All this to say that for a client today wanting modern technology, it simply makes more sense to use audio visual as a service so that in a few years’ time, they can reevaluate the tools they are using and potentially do a reasonable upgrade for about the same monthly payment as before.

The Benefits of Audio Visual as a Service

Audio Visual as a Service, more commonly referred to as AVaaS, has been around for a little while but is becoming somewhat of a new trend. Its popularity is due in large part to the fact that it allows a company to get the total tech solution they are hoping for and to pay for it gradually over time.

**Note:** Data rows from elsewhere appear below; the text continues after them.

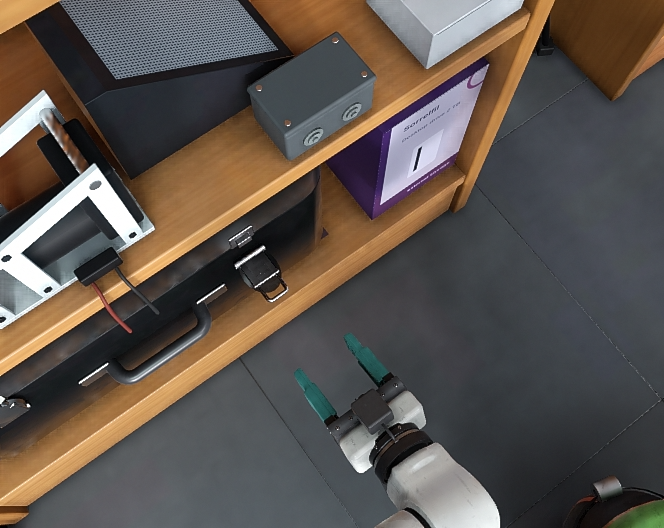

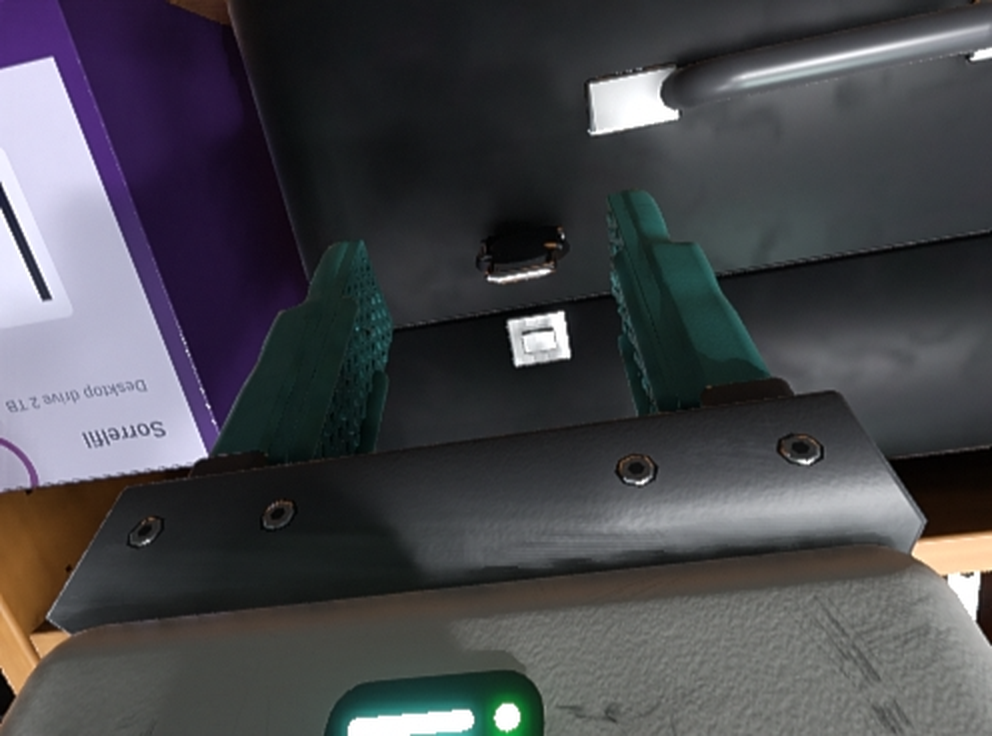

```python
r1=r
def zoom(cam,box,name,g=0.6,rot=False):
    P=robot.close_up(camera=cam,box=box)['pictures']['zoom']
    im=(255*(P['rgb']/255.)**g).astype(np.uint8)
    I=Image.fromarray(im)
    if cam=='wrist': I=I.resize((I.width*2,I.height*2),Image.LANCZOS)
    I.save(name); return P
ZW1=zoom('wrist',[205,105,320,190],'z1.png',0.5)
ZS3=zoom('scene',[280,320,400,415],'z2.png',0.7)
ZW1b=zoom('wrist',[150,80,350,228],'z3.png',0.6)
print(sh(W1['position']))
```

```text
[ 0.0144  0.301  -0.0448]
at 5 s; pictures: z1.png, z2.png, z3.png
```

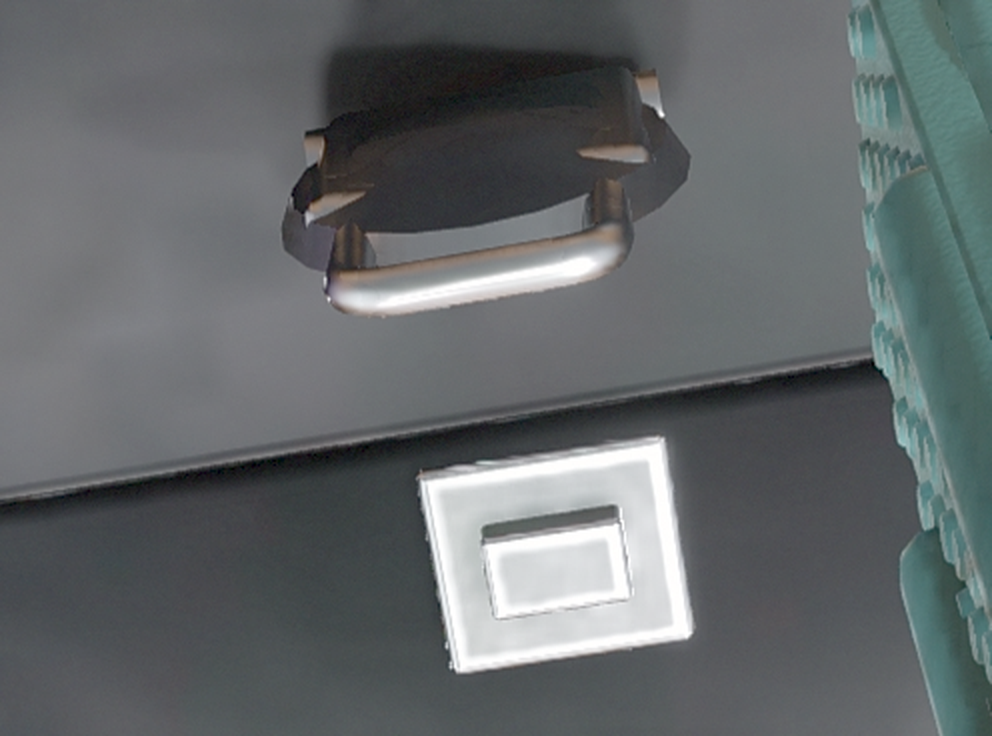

Some of the primary benefits of using Audio Visual as a Service are:

  • Establishes better use of cash flow. In other words, by doing this as an operating expense, it can save the client from spending a large amount of cash up-front. Instead, the client can hang onto their cash and invest in something else that could earn a significant return for their business because it is not recommended to fully invest in a rapidly depreciating asset with a capital expenditure. It is unnecessary to own the technology. Over a period of three years a client can use the technology and at the end choose to refresh it, potentially keeping it close to the same monthly payment they were already paying. Using AVaaS can keep a company from depleting their cash and therefore allow them to have more on hand for other unexpected expenses.
  • Preserves credit better. Most businesses do have a credit line so that if there is a purchase they need cash for, they can use it. However, this may not be the best way to finance a purchase if it can be avoided. AVaaS allows a client to preserve their credit while still letting the client access technology on an affordable monthly basis.
  • Manages risk more efficiently. One of the best ways to invest in technology is to pay for equipment as you are simultaneously generating a profit. This provides a more balanced return than paying with a huge lump sum of cash up front and not getting as good of a return in the future.
  • Streamlines budgeting. Corporate financial officers and departments like stable budgets and predictable spending because it reduces risk. By using AVaaS, it can help create a stable IT budget with predictable monthly spending over three years. And because it involves less risk, the operating expenditure usually presents less red tape to work through for approval.
  • Helps combat inflation. Today the world is seeing a period of high inflation in which many items are experiencing a huge price increase. The Consumer Price Index is higher than it has been in almost three decades, and it is affecting everyone’s pocketbooks. With no sign of inflation letting up in the foreseeable future, AVaaS can allow clients a hedge against inflation with predictable monthly payments.

It is possible to have technology and it be affordable in the same way it is for you have your cake and eat it too. Plan ahead, be smart and make your investment work for you.